September 21, 2016

An Average Life? Aim Higher

Average means ordinary or usual. Average is what many people aspire to be. Don’t rock the boat, don’t stand out, don’t make waves. I’m guessing you want more. You want each day to be special, to mean something. You’d like your life to follow a path that you create.

Here’s the answer: ignore common wisdom. Just forget it. Common is average. Your life can be more by being different. Here are 4 ways to break from the pack and create a satisfying retirement lifestyle that is under your control.

1) Short cuts usually get you lost. Too many people figure they know how to get something for nothing. Hard work is for suckers. The path to glory and greatness lies through other's efforts or money. Don’t bother perfecting your skills. Don’t waste time learning what you need to know. Look for the easy way. Look for the shortcut. Just don’t be surprised if you find yourself in the forest with no way out.

There are no shortcuts on the road to a non-average life. You have to want it enough to work hard for it. You accept there is no way to bypass the effort involved. You see the sign for the shortcut, and choose the other path.

2) Experts often know less than you. Our society worships experts. If someone is an expert, whatever he or she says must be better than what you think or believe. You would be wise to stop worrying and just do what they say, buy what they recommend, and live how they have determined is best.

Bunk. An expert is often self-declared. He may have no track record or experience to have earned that label. She has no idea what works best for you in your unique set of circumstances. Consider that maybe you are the best expert there is in figuring what is right for you. Stop listening to every talking head. Start listening to yourself.

3) Newer isn’t always better. We upgrade, replace, or redo out of boredom with the old. Commercials have convinced us our life will be a whole lot better with the latest whatever. Newer is always better. Our clothes will be whiter, our teeth brighter, and our home life more pleasant.

Not true. Today’s appliances are made to fail, whereas the stuff from 20 years ago would last forever. Computers will work just fine years after Microsoft wants you to upgrade to a new OS that makes all your drivers obsolete. With decent care, your car can easily go 125,000 or more and be fully paid for. To resist the constant call to buy what is new and improved takes above average will power.

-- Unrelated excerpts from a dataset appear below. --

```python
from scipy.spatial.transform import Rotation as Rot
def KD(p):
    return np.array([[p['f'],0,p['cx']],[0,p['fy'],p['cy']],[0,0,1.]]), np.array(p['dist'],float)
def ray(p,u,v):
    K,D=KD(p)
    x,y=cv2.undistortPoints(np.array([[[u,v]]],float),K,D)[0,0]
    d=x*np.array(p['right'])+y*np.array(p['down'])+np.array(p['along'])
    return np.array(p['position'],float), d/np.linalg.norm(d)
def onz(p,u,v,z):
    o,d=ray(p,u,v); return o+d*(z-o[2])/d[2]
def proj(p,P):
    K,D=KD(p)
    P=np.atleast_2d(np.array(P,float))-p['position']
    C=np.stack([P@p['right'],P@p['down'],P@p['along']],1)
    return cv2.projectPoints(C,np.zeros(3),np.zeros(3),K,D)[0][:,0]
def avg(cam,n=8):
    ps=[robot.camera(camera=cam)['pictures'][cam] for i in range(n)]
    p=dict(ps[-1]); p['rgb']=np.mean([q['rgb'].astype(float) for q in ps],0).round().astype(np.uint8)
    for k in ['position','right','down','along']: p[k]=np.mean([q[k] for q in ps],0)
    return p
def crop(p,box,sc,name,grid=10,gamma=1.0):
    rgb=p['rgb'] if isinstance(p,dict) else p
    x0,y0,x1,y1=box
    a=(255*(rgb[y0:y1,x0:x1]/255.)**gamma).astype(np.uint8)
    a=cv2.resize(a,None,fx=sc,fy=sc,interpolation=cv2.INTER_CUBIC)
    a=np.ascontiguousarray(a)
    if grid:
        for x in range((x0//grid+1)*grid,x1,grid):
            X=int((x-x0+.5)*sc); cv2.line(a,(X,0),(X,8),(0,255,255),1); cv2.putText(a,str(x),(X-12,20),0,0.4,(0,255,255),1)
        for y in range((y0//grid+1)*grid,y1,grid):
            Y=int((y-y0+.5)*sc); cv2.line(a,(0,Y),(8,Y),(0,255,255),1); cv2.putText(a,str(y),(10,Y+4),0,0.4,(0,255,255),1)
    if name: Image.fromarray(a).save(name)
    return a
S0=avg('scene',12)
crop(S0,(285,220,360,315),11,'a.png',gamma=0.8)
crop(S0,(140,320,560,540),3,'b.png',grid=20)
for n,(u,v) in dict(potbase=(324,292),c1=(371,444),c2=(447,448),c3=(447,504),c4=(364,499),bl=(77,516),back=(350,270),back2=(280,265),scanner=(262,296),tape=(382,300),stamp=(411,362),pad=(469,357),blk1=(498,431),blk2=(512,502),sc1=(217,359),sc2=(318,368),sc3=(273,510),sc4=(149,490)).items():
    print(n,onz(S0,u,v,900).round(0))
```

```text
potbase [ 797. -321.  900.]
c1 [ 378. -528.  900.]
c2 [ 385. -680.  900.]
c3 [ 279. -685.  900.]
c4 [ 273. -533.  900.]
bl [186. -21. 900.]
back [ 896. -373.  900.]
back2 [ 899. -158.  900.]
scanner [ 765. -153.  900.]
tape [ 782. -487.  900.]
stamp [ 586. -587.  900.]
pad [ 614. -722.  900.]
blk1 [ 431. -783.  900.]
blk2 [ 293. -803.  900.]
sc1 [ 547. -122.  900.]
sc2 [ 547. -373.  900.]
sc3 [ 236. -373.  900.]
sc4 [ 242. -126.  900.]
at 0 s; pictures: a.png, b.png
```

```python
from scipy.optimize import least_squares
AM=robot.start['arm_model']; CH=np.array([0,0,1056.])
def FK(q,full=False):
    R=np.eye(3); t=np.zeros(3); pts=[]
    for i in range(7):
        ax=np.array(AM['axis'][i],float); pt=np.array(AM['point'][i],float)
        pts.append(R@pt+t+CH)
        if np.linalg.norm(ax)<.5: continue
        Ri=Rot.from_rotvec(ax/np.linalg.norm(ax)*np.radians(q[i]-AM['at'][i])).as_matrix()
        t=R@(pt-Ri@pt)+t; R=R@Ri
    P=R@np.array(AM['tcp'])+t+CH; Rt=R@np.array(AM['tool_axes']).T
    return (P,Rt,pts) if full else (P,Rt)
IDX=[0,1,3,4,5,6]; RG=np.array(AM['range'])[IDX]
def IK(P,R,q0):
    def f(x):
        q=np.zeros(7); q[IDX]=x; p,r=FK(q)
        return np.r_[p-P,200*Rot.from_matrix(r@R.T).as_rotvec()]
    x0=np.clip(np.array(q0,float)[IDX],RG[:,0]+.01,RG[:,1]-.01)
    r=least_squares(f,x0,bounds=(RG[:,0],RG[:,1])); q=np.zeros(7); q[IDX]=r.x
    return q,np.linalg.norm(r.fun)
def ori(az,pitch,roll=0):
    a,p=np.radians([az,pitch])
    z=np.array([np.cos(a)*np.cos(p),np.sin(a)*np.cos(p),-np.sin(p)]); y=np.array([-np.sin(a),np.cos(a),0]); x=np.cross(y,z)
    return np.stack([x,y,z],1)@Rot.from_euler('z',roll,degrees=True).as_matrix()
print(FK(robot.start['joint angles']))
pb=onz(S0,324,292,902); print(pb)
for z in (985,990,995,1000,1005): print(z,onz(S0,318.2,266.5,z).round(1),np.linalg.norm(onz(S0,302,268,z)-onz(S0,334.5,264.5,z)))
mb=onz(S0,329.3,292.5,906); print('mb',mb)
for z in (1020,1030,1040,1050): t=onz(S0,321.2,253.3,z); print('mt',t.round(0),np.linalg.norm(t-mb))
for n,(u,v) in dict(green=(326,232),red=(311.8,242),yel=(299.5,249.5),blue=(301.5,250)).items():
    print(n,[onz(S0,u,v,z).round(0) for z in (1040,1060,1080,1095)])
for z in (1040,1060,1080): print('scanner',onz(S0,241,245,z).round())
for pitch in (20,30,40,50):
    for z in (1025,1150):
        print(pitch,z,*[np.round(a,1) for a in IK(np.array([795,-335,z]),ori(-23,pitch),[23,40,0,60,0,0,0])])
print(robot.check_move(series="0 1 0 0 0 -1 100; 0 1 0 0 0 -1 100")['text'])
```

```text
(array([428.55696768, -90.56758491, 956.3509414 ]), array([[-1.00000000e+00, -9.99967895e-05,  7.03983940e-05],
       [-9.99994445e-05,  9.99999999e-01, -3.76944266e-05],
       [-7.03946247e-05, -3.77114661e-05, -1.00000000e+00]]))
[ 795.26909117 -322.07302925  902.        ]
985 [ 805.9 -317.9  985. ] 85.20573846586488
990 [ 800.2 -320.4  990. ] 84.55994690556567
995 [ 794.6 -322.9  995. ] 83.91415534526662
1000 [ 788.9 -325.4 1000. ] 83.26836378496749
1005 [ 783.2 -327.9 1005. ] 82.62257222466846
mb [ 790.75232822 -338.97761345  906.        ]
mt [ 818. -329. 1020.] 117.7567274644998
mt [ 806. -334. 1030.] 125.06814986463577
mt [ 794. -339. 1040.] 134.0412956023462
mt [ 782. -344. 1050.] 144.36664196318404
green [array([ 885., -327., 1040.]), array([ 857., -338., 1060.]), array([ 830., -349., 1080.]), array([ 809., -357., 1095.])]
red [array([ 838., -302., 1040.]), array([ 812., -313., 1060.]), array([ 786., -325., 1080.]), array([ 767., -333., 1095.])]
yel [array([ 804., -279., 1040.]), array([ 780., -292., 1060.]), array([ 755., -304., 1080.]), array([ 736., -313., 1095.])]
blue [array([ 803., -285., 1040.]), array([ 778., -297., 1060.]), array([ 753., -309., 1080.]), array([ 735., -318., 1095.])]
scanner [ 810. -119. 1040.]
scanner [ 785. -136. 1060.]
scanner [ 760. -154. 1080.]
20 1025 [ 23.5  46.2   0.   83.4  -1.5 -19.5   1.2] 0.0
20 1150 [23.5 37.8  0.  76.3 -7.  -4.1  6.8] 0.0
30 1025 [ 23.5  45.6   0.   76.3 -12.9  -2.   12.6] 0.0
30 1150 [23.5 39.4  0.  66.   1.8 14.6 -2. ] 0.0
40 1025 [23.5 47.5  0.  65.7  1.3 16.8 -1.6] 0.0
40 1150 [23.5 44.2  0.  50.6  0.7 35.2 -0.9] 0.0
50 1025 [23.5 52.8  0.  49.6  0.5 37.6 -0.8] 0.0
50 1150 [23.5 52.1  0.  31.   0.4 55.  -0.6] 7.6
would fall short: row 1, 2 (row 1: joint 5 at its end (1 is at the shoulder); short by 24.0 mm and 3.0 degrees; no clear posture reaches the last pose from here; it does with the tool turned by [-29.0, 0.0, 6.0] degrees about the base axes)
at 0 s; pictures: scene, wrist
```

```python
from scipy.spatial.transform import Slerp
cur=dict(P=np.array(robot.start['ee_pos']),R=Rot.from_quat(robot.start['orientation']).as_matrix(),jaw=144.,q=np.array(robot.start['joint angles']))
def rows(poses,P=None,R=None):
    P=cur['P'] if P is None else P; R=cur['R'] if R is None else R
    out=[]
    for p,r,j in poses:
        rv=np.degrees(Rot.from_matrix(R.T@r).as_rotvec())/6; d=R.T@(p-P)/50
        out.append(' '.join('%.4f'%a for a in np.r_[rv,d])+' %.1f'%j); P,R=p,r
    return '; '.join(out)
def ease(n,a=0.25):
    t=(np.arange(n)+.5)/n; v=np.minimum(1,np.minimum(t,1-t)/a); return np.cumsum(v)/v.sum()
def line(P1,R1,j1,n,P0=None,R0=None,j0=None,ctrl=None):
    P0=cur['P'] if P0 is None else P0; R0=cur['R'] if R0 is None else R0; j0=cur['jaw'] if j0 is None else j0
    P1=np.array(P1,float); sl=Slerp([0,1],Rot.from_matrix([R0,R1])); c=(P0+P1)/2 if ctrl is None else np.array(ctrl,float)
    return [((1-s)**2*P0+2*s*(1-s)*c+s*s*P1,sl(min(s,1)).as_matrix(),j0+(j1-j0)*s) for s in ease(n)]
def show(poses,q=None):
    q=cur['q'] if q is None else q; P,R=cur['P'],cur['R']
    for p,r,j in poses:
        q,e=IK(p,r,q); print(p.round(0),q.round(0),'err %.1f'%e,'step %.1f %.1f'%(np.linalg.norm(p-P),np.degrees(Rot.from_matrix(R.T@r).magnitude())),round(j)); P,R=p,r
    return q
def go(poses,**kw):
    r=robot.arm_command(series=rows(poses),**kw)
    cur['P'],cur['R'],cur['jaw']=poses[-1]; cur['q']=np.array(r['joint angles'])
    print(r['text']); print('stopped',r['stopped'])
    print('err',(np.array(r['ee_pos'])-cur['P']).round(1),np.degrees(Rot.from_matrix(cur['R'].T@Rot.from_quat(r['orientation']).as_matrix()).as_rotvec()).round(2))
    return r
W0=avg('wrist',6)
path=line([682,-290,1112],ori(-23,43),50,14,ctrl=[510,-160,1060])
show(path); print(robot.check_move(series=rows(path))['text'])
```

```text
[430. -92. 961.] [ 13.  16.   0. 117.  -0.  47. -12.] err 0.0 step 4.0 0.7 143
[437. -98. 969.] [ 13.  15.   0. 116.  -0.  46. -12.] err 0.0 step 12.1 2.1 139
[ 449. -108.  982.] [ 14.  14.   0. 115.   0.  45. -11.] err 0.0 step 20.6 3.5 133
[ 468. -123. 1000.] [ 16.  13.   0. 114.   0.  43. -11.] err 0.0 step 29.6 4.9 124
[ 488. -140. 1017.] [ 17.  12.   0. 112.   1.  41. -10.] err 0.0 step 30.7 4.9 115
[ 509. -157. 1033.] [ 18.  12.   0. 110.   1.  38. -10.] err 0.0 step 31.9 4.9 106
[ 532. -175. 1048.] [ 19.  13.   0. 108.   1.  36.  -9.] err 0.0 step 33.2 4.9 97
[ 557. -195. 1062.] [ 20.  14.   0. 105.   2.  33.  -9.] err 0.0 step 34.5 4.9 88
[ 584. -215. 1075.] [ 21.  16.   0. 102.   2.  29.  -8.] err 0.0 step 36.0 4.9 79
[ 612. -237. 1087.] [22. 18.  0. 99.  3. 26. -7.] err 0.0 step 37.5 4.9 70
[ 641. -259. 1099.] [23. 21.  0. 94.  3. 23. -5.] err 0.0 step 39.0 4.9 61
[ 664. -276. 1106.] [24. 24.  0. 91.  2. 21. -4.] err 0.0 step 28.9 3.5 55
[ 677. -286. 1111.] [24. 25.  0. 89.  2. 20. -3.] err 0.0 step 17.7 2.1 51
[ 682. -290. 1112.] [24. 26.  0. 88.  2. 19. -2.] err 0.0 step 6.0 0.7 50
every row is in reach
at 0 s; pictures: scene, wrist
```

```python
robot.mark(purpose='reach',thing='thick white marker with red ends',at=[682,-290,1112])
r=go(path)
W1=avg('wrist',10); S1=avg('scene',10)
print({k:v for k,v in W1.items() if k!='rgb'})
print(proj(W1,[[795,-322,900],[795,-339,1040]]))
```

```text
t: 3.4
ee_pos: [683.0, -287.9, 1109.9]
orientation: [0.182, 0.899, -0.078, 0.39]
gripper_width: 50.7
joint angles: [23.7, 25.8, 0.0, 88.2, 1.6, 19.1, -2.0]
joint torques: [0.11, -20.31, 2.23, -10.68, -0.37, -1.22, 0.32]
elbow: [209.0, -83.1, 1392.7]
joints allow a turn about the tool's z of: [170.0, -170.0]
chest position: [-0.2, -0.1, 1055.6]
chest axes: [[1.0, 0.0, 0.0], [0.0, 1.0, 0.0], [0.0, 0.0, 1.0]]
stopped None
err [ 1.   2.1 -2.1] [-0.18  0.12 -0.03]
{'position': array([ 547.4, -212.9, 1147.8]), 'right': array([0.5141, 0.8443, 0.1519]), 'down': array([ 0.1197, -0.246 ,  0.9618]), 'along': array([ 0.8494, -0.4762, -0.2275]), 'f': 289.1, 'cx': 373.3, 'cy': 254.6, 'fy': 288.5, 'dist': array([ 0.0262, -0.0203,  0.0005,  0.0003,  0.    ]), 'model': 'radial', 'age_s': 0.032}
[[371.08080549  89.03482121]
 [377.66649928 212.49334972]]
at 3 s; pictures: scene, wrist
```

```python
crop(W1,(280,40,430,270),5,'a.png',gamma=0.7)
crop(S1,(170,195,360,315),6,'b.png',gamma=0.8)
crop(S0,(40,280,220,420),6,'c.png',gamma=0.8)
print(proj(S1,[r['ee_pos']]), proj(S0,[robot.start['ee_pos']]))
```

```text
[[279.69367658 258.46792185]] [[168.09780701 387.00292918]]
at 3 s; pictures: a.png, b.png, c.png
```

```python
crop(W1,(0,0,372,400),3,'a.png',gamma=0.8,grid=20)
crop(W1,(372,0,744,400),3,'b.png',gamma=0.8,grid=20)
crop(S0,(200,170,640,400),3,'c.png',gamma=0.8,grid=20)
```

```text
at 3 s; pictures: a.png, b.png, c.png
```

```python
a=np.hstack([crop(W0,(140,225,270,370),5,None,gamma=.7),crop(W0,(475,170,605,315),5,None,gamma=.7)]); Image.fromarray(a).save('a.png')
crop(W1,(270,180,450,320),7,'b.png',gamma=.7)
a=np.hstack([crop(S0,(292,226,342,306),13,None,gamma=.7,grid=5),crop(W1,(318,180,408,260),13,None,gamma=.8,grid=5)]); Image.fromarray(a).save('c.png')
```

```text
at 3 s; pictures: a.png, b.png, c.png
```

4) You can’t spend your way out of debt. This is not what our consumer society wants you to do. The average American household spends 133% of what it earned. I’d suggest there is a very direct correlation between that fact and the recession of not that many years ago. Our entire way of life is built on credit, for housing, cars, education, giant TVs, vacations…everything. Sometimes credit is helpful and necessary. Few of us can buy a home with cash in our pocket.

The problem arises when we attempt to fund our day-to-day lives with credit we can’t pay back. Your life is out of your control. Decisions you make are predicated on how you can balance this bill against that credit card, against that obligation. Your entire lifestyle can collapse overnight if you lose your job. The solution is so obvious it seems almost silly to say it. But, with the average American household having total credit card debt of $16,000, apparently not.

You were made to be more than average. You have the potential to excel and exceed expectations. It just takes above average will power, determination, and a clear vision of what you want to accomplish. Ban good enough from your vocabulary.





15 comments:

  1. Some wise and thoughtful words Bob. I totally agree with 1 and 4, the others not as much. We need experts to help us figure out this world. We need those who have studied the problem way beyond what we are willing to do, to give us their wisdom. If you don't trust experts then you are saying I only believe what I want. That being said my hero Will Rogers had some wise words about this topic. He said experts are only experts in their field, get them off that topic and they are no better than the rest of us.

    I agree that newer isn't ALWAYS better but it is often times better. I know I would literally be lost many times without my GPS. It gets me where I need to go. Oh by the way, no one tracks you while you are using it. The app on your device takes readings from three satellites to determine where you are. Then there is text messaging that is a life saver for me. Without it I would be without the ability to communicate with others when I am away from home. But I do agree that my iPhone 6 works just fine. No need to run off and upgrade simply because an upgrade it there.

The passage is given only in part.